Damon Cain

Damon Cain

No doubt, Gov. Ron DeSantis of Florida probably thought he had cooked up the perfect political stunt last week to catch Democrats off guard and flatfooted, simultaneously lifting his own profile within the party from Trump Lite status while pushing the immigration issue in front of the voting populace just ahead of the general election, now just weeks away, this November.

He probably thought he was pretty clever. Or, as it turns out, maybe he was just a little too smart for his own good.

At a cost of about $600,000 to Florida taxpayers, DeSantis flew some 50 immigrants – men, women and children – from Texas, not Florida, to Martha’s Vineyard as the immigration battle between GOP governors and the White House continued to escalate.

That’s right, the governor of Florida, a leading Republican who has his eye on the presidency, used poor, confused, fearful foreigners, some of them children and many of whom had traveled thousands of miles from countries torn by social and economic strife, as political pawns for his own cynical yuks.

It was disgusting, an embarrassment for our country as the world was watching.

But because this is America, a remarkable thing happened on that little speck of Massachusetts land, accessible only by air or sea. And I am pretty sure the governor of Florida did not anticipate this.

The immigrants, the strangers to this new world, were warmly welcomed with large doses of humanity – by people who, apparently, know what it means to be an American, by people who know that ours is an immigrant nation and the immigrants of today are a reflection of our own past and of our country’s future.

How were they treated? They were given shelter, a place to lay a weary head, a meal, a hug. The kids got soccer balls to kick around and stuffed toys to keep them company.

Contrast that with how DeSantis reportedly lured the asylum seekers onto planes and buses with a promise of jobs, which was a lie, only to be abandoned on a roadside with nothing but plastic baggies for their belongings.

What kind of contemptible human being cares so little for his fellow man that he treats him like broken, disposable property, like worthless detritus scattered about the landscape?

And why? To make a craven political point? Really?

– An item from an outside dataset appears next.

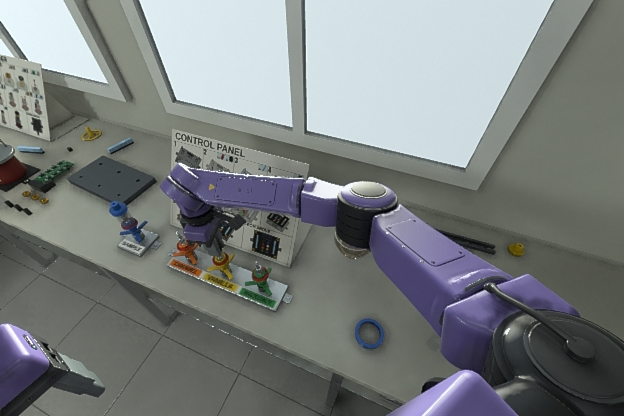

Goodness gracious, people.

The political irony in all of this is that DeSantis and others in leadership positions in the GOP are in the process of handing the Democrats yet another winning policy narrative – along with a woman’s right to choose – that shows just how heartless, uncaring and ineffective they are when it comes to issues that measure the size of a heart, the capacity for compassion, and an inclination on how to solve problems.

Republicans have been screaming for years – decades, really – about wanting immigration laws that control the border. And, of course, they have produced no legislation themselves, not since President George Bush proposed the Comprehensive Immigration Reform Act of 2007 only to have it soundly rejected by members of his own party.

And DeSantis should know, or perhaps someone should tell him, that the border problem preceded President Biden. And if we, as a country, are to apply a fix, it is Congress that needs to write and pass such legislation. That’s how it works. Do you think DeSantis has taken the time of day to call in the congressional delegation from Florida to talk immigration policy?

Of course not. That would take work and leadership rather than the lazy appeal of grandstanding.

As such, what we get from Republicans like DeSantis is political theater, buses and planes full of immigrants, heading to cities up north, home to Democrats who respond how?

With compassion? I don’t think that is what DeSantis wanted the world to see – not just weeks ahead of an election.

J. Damon Cain is executive editor of The Register-Herald.